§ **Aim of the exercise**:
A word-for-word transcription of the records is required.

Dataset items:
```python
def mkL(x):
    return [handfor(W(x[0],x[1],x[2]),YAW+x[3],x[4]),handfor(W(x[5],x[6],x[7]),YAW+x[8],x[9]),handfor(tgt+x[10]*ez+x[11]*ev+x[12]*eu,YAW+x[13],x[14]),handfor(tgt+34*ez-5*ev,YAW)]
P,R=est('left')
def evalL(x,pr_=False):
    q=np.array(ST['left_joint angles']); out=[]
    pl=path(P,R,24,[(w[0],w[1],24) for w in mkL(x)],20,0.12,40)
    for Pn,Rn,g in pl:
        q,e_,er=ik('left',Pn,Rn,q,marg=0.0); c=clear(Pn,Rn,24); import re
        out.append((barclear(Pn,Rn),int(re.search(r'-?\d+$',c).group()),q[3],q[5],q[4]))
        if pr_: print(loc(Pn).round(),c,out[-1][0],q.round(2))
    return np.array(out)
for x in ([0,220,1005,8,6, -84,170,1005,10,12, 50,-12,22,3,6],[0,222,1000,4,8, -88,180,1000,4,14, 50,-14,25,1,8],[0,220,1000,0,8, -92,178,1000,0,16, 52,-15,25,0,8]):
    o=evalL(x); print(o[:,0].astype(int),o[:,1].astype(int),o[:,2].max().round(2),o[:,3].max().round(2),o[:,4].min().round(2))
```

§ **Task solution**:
```python
def mkL(x):
    return [handfor(W(x[0],x[1],x[2]),YAW+x[3],x[4]),handfor(W(x[5],x[6],x[7]),YAW+x[8],x[9]),handfor(tgt+x[10]*ez+x[11]*ev+x[12]*eu,YAW+x[13],x[14]),handfor(tgt+34*ez-5*ev,YAW)]
P,R=est('left')
def evalL(x,pr_=False):
    q=np.array(ST['left_joint angles']); out=[]
    pl=path(P,R,24,[(w[0],w[1],24) for w in mkL(x)],20,0.12,40)
    for Pn,Rn,g in pl:
        q,e_,er=ik('left',Pn,Rn,q,marg=0.0); c=clear(Pn,Rn,24); import re
        out.append((barclear(Pn,Rn),int(re.search(r'-?\d+$',c).group()),q[3],q[5],q[4]))
        if pr_: print(loc(Pn).round(),c,out[-1][0],q.round(2))
    return np.array(out)
for x in ([0,220,1005,8,6, -84,170,1005,10,12, 50,-12,22,3,6],[0,222,1000,4,8, -88,180,1000,4,14, 50,-14,25,1,8],[0,220,1000,0,8, -92,178,1000,0,16, 52,-15,25,0,8]):
    o=evalL(x); print(o[:,0].astype(int),o[:,1].astype(int),o[:,2].max().round(2),o[:,3].max().round(2),o[:,4].min().round(2))
```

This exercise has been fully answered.